Died January 5, 2002(2002-01-05) (aged 94)
Occupation Writer
Nationality Canadian
Period 1957–1994
Genre Children's literature

Christie Lucy Harris, CM (November 21, 1907 – January 5, 2002) was a Canadian children's writer. She is best known for her portrayal of Haida First Nations culture in the 1966 novel Raven's Cry.

Harris was born in Newark, New Jersey, and moved to British Columbia, Canada, with her family as a child.

She was led to investigate Northwest Coast cultures after moving to Prince Rupert, British Columbia, in 1958 and writing a series of CBC dramas on First Nations topics. She received a Canada Council grant to work with the Haida artist Bill Reid in researching the life and context of the great Haida carver Charles Edenshaw. In this she worked closely with Wilson Duff and, in Masset, B.C., with Edenshaw's daughter Florence Davidson.

Her 1975 book Sky Man on the Totem Pole? applies the "ancient astronaut" theories of Erich von Däniken to Northwest Coast oral histories.

In 1980, she was made a Member of the Order of Canada.
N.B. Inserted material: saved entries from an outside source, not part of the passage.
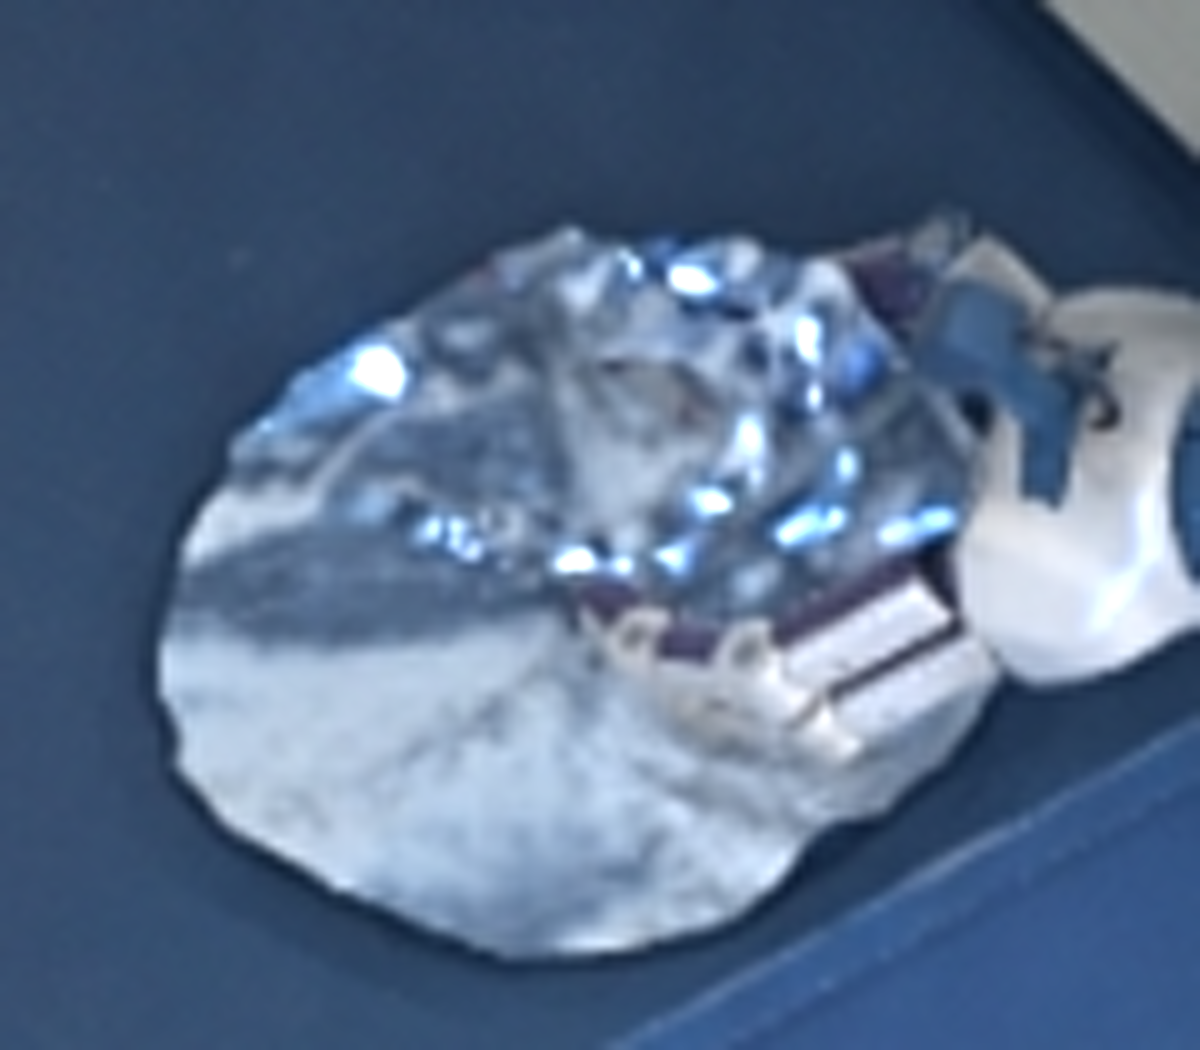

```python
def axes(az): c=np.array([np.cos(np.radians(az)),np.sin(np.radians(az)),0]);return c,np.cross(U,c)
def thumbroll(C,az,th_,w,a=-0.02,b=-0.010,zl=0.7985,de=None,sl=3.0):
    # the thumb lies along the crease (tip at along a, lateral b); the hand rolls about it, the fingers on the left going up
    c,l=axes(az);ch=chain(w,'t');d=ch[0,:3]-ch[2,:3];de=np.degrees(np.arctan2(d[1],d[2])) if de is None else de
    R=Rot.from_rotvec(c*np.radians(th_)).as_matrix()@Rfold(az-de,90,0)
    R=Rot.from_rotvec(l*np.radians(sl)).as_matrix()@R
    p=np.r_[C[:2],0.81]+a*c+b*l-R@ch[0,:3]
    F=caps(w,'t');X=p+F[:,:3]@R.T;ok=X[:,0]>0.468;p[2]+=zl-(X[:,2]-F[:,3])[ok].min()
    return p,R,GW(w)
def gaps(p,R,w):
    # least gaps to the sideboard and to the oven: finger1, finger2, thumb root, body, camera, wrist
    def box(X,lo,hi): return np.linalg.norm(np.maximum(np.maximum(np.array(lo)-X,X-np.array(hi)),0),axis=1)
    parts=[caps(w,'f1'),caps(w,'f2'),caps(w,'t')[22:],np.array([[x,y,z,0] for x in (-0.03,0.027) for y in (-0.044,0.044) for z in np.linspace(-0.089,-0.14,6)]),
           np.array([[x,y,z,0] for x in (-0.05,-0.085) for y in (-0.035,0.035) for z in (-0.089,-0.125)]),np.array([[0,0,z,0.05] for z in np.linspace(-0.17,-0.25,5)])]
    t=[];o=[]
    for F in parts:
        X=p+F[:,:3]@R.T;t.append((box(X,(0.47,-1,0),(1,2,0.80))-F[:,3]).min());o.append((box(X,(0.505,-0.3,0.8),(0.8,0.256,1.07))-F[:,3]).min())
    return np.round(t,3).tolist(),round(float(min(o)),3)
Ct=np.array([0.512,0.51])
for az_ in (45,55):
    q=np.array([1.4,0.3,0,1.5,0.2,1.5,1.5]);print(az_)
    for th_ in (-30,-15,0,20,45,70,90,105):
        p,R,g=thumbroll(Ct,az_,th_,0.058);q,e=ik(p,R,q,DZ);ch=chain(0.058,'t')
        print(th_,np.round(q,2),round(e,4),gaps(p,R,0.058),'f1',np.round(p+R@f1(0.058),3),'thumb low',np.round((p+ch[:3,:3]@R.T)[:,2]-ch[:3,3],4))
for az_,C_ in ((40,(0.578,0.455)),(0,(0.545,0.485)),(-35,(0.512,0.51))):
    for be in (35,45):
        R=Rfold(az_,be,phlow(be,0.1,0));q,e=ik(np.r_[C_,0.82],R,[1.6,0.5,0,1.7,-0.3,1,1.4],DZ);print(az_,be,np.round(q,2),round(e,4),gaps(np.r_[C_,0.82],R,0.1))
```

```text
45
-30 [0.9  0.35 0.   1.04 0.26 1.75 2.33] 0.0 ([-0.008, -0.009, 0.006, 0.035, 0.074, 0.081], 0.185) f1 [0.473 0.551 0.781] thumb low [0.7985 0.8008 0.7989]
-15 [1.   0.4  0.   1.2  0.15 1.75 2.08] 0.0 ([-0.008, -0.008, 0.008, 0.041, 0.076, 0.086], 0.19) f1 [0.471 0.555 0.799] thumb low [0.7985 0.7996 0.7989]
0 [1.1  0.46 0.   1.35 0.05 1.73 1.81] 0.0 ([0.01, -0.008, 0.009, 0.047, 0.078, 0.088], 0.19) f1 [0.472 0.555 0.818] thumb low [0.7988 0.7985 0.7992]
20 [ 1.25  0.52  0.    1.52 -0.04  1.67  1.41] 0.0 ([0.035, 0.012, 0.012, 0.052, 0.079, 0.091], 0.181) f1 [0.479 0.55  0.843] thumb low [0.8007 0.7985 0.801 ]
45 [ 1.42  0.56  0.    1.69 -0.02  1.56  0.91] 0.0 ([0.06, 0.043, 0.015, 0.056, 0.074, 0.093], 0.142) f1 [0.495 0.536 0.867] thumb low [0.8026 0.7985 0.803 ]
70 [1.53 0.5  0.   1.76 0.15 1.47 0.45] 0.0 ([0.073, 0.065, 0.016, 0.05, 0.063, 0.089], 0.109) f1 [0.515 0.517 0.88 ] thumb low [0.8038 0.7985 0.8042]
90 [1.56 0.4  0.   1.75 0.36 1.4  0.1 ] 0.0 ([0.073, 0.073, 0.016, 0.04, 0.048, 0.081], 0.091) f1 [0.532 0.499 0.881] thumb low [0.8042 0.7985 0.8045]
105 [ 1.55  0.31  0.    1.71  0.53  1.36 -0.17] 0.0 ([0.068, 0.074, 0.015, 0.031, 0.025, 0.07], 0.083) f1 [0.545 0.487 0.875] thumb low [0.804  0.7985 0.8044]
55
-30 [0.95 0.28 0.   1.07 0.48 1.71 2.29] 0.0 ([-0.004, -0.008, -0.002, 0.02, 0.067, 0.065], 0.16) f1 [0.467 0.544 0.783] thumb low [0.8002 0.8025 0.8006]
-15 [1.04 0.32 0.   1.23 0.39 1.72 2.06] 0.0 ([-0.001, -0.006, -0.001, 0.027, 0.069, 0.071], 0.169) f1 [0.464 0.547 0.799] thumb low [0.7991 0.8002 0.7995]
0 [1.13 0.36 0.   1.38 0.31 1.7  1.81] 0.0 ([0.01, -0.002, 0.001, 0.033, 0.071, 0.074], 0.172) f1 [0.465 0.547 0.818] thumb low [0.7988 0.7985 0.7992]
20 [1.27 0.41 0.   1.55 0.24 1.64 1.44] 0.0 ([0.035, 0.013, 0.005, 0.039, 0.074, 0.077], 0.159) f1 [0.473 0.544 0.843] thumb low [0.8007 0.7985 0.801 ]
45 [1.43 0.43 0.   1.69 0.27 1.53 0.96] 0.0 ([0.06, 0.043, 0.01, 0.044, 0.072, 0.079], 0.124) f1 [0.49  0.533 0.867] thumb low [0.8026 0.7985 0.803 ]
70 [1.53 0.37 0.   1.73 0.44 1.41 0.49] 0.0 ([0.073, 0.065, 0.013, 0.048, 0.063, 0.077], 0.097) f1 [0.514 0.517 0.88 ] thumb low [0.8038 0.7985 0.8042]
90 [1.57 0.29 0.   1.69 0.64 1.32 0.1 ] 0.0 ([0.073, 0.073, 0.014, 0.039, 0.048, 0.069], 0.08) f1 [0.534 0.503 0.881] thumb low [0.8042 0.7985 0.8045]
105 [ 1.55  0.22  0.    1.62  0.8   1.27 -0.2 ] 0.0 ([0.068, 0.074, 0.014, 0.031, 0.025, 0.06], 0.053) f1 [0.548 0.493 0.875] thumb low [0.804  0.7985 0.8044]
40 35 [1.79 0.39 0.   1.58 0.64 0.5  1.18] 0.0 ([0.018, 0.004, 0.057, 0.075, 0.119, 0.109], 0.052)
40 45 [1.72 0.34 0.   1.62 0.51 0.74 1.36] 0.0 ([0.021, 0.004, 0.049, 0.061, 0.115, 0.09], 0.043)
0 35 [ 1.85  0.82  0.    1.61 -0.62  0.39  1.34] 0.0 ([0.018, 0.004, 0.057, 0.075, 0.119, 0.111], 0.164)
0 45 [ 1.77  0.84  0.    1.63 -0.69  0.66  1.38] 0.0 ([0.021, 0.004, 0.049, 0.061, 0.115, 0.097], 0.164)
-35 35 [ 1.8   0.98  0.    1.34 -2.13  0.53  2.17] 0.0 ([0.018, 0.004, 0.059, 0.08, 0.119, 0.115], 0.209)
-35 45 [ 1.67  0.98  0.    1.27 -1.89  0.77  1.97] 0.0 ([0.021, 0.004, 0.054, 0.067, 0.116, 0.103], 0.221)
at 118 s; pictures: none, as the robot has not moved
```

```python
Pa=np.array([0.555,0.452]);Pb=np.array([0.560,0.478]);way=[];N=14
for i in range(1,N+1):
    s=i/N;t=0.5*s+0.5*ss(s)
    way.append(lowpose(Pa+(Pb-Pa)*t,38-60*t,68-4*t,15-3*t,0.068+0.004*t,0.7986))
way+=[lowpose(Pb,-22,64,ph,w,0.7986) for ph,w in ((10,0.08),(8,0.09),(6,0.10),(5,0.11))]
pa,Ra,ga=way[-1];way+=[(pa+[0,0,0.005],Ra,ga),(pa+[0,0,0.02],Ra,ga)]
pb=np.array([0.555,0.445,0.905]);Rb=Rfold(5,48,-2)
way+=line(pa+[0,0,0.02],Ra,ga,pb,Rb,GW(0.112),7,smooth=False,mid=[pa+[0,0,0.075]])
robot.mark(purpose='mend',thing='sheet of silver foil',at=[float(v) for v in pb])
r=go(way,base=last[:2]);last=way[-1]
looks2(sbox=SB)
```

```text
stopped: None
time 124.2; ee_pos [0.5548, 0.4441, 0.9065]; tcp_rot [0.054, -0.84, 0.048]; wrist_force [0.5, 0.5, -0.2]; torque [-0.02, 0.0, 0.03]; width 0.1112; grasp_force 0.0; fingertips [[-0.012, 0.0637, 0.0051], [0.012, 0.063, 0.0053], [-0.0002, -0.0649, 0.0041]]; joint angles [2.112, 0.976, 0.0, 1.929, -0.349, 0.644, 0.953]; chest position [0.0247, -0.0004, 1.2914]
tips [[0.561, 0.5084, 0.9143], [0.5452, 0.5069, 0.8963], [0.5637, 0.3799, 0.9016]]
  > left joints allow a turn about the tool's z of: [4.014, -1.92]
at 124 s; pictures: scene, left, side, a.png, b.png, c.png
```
In 1973, she was awarded the Vicky Metcalf Award.

Three months after her death, the Christie Harris Illustrated Children's Literature Prize was announced as a new BC Book Prize category.

Harris and illustrator Douglas Tait created at least eight books published from 1972 to 1982. One is The Trouble with Princesses (1980), which "retells stories about Northwest Coast princesses and compares them with similar Old World princesses". For that collaboration she won the annual CCCLP prize for English-language writing (now the Governor General's Award for English-language children's literature) and he won the CLA award for children's book illustration, the 1981 Amelia Frances Howard-Gibbon Illustrator's Award.